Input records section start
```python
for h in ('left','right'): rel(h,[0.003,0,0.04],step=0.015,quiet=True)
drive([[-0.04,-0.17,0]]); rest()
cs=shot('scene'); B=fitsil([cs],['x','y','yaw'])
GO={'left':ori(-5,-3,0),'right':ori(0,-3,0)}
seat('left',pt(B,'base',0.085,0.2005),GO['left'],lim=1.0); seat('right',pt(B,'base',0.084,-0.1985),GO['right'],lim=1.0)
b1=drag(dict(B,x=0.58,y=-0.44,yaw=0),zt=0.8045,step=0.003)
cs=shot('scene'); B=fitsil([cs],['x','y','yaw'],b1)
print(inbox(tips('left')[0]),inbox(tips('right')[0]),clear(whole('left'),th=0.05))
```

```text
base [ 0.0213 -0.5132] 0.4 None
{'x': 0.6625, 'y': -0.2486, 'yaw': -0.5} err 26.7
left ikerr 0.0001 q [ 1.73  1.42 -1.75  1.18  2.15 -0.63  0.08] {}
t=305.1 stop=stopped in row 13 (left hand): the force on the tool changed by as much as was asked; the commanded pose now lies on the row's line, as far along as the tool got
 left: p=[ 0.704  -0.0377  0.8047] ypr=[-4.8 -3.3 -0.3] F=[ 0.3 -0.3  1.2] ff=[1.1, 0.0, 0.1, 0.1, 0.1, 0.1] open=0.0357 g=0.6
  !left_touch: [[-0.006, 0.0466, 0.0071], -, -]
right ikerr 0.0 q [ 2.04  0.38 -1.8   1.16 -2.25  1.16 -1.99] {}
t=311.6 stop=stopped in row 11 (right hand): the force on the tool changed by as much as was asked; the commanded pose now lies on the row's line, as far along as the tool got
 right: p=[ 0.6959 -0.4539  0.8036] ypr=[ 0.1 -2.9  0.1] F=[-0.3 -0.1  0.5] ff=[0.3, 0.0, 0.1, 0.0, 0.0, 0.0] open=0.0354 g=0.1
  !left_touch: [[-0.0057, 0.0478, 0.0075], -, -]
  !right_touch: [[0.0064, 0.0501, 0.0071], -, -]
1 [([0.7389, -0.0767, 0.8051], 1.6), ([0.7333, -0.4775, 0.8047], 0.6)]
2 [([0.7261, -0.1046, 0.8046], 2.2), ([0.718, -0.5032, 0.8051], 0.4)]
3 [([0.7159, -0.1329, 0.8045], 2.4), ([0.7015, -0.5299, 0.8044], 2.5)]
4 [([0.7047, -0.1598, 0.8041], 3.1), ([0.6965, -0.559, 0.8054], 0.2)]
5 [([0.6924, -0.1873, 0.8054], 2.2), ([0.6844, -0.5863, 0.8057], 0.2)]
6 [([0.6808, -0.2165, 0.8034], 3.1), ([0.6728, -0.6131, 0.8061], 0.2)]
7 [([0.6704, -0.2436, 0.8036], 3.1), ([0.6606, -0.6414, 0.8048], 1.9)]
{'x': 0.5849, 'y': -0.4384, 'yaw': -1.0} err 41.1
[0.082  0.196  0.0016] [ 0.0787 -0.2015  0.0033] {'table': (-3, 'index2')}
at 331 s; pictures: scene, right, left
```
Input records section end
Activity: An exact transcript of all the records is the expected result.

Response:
```python
for h in ('left','right'): rel(h,[0.003,0,0.04],step=0.015,quiet=True)
drive([[-0.04,-0.17,0]]); rest()
cs=shot('scene'); B=fitsil([cs],['x','y','yaw'])
GO={'left':ori(-5,-3,0),'right':ori(0,-3,0)}
seat('left',pt(B,'base',0.085,0.2005),GO['left'],lim=1.0); seat('right',pt(B,'base',0.084,-0.1985),GO['right'],lim=1.0)
b1=drag(dict(B,x=0.58,y=-0.44,yaw=0),zt=0.8045,step=0.003)
cs=shot('scene'); B=fitsil([cs],['x','y','yaw'],b1)
print(inbox(tips('left')[0]),inbox(tips('right')[0]),clear(whole('left'),th=0.05))
```

```text
base [ 0.0213 -0.5132] 0.4 None
{'x': 0.6625, 'y': -0.2486, 'yaw': -0.5} err 26.7
left ikerr 0.0001 q [ 1.73  1.42 -1.75  1.18  2.15 -0.63  0.08] {}
t=305.1 stop=stopped in row 13 (left hand): the force on the tool changed by as much as was asked; the commanded pose now lies on the row's line, as far along as the tool got
 left: p=[ 0.704  -0.0377  0.8047] ypr=[-4.8 -3.3 -0.3] F=[ 0.3 -0.3  1.2] ff=[1.1, 0.0, 0.1, 0.1, 0.1, 0.1] open=0.0357 g=0.6
  !left_touch: [[-0.006, 0.0466, 0.0071], -, -]
right ikerr 0.0 q [ 2.04  0.38 -1.8   1.16 -2.25  1.16 -1.99] {}
t=311.6 stop=stopped in row 11 (right hand): the force on the tool changed by as much as was asked; the commanded pose now lies on the row's line, as far along as the tool got
 right: p=[ 0.6959 -0.4539  0.8036] ypr=[ 0.1 -2.9  0.1] F=[-0.3 -0.1  0.5] ff=[0.3, 0.0, 0.1, 0.0, 0.0, 0.0] open=0.0354 g=0.1
  !left_touch: [[-0.0057, 0.0478, 0.0075], -, -]
  !right_touch: [[0.0064, 0.0501, 0.0071], -, -]
1 [([0.7389, -0.0767, 0.8051], 1.6), ([0.7333, -0.4775, 0.8047], 0.6)]
2 [([0.7261, -0.1046, 0.8046], 2.2), ([0.718, -0.5032, 0.8051], 0.4)]
3 [([0.7159, -0.1329, 0.8045], 2.4), ([0.7015, -0.5299, 0.8044], 2.5)]
4 [([0.7047, -0.1598, 0.8041], 3.1), ([0.6965, -0.559, 0.8054], 0.2)]
5 [([0.6924, -0.1873, 0.8054], 2.2), ([0.6844, -0.5863, 0.8057], 0.2)]
6 [([0.6808, -0.2165, 0.8034], 3.1), ([0.6728, -0.6131, 0.8061], 0.2)]
7 [([0.6704, -0.2436, 0.8036], 3.1), ([0.6606, -0.6414, 0.8048], 1.9)]
{'x': 0.5849, 'y': -0.4384, 'yaw': -1.0} err 41.1
[0.082  0.196  0.0016] [ 0.0787 -0.2015  0.0033] {'table': (-3, 'index2')}
at 331 s; pictures: scene, right, left
```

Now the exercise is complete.